Polícia brasileira aponta navio grego como suspeito do derramamento de óleo no litoral

2019-11-02 16:25:56丨portuguese.xinhuanet.com

Brasília, 1º nov (Xinhua) -- A Polícia Federal brasileira deflagrou nesta sexta-feira a Operação Mácula com o objetivo de investigar um petroleiro grego suspeito de derramar o óleo que causou o maior desastre ambiental já registrado na costa brasileira, afetando mais de 250 praias do litoral nordeste do país.

"O barco grego está vinculado inicialmente a uma companhia da mesma nacionalidade, mas ainda não há dados sobre a propriedade do petróleo transportado pela embarcação, o que significa que as investigações devem continuar", informou a PF que cumpriu na sexta-feira dois mandados de busca e apreensão no Rio de Janeiro na sede dos supostos representantes e contatos da empresa grega no Brasil.

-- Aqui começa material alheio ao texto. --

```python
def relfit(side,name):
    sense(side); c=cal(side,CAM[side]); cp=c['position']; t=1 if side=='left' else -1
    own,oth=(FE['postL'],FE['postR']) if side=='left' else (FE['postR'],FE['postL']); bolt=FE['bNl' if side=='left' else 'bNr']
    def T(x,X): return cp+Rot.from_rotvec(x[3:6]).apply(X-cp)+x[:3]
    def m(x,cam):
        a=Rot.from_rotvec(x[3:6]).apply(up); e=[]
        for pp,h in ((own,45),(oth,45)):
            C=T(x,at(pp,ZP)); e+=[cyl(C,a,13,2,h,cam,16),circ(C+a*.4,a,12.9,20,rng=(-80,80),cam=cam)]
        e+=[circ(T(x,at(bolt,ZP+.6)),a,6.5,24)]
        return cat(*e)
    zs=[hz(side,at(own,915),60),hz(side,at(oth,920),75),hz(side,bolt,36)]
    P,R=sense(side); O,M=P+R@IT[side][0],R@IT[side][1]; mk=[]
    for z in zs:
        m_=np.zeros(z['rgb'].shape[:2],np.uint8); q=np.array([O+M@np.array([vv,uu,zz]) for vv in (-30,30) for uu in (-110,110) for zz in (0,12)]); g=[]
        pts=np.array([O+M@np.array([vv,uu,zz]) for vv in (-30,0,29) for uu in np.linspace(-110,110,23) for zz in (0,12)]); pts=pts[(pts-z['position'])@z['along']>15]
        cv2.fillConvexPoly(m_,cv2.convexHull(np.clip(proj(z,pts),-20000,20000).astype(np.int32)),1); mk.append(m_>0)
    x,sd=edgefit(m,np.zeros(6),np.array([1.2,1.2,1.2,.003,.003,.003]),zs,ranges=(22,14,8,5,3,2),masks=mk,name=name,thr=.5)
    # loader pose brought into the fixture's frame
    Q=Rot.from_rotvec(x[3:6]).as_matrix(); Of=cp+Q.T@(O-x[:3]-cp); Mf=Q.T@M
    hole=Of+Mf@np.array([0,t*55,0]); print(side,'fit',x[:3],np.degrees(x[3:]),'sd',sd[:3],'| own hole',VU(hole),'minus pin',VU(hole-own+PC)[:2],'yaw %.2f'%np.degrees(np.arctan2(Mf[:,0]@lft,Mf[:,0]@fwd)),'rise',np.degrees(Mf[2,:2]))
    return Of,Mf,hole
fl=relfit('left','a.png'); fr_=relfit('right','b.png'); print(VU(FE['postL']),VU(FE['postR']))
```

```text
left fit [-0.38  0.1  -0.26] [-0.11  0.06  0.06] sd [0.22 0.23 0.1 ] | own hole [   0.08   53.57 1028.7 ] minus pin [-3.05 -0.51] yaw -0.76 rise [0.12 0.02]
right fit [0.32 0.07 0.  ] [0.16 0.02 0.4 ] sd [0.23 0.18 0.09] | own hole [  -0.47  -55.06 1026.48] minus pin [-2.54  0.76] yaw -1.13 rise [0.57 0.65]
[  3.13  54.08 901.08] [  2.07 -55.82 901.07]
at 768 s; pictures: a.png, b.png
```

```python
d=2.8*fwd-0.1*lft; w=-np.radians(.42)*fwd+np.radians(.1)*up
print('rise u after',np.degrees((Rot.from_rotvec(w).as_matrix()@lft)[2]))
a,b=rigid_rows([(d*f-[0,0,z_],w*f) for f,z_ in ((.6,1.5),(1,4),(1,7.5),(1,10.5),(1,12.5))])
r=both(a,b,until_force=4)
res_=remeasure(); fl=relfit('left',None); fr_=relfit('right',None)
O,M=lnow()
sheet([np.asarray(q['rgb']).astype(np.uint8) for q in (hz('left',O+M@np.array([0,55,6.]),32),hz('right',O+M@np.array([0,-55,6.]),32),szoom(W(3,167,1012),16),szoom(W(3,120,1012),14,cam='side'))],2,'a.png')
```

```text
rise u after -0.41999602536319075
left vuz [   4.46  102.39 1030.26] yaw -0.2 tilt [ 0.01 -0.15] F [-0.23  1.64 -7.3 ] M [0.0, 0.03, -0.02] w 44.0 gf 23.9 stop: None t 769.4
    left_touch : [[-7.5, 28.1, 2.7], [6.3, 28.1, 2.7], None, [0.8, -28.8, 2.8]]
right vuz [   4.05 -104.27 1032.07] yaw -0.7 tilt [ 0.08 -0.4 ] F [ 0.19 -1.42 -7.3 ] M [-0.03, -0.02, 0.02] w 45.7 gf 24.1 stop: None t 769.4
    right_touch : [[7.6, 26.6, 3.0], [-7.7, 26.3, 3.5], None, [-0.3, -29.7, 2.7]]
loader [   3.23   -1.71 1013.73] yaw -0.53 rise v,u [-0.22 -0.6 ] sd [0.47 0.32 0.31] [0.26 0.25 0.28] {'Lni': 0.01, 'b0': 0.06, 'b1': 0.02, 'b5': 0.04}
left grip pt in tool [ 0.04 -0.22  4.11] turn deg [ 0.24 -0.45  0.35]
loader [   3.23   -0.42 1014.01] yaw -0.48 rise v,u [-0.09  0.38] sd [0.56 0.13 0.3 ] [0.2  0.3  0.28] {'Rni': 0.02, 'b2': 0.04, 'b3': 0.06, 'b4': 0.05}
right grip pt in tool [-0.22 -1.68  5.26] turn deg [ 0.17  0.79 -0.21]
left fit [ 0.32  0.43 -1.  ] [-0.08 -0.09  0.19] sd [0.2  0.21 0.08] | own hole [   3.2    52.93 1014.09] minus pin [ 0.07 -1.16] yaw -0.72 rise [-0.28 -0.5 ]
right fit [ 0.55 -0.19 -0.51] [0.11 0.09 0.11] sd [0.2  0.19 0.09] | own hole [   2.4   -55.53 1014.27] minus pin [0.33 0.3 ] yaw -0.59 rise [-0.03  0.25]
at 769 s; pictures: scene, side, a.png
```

A investigação do vazamento de óleo começou em setembro e conta com a participação da Marinha, Ministério Público Federal, Instituto Brasileiro do Meio Ambiente, Agência Nacional do Petróleo, Universidade Federal da Bahia, Universidade de Brasília e Universidade Estadual do Ceará, além de uma empresa privada especializada em geointeligência.

O petroleiro suspeito é o Bouboulina, da empresa DeltaTankers e que foi carregado com um milhão de barris de petróleo no Porto de José, na Venezuela, de onde zarpou no dia 18 de julho e seguiu com destino à Malásia e passou a oeste do litoral do Estado da Paraíba em 28 de julho.

As investigações do governo brasileiro apontam que a primeira mancha no oceano foi registrada em 29 de julho, a 733 km da costa da Paraíba e que as primeiras praias afetadas foram as da cidade paraibana de Conde, em 30 de agosto.

Segundo nota da Polícia Federal, "a partir da localização da mancha inicial, cujo derramamento ocorreu supostamente entre os dias 28 e 29 de julho, foi possível identificar o único navio petroleiro que navegou pela área suspeita, por meio do uso de técnicas de geointeligência e cálculos oceanográficos regressivos".

A PF informou ainda que estão sendo realizados diversos exames periciais no material oleoso que foi recolhido em todos os estados brasileiros atingidos, além de exames em animais mortos. Foi constatado que estes animais morreram por asfixia em decorrência do óleo, devido a similaridade de origem entre as amostras.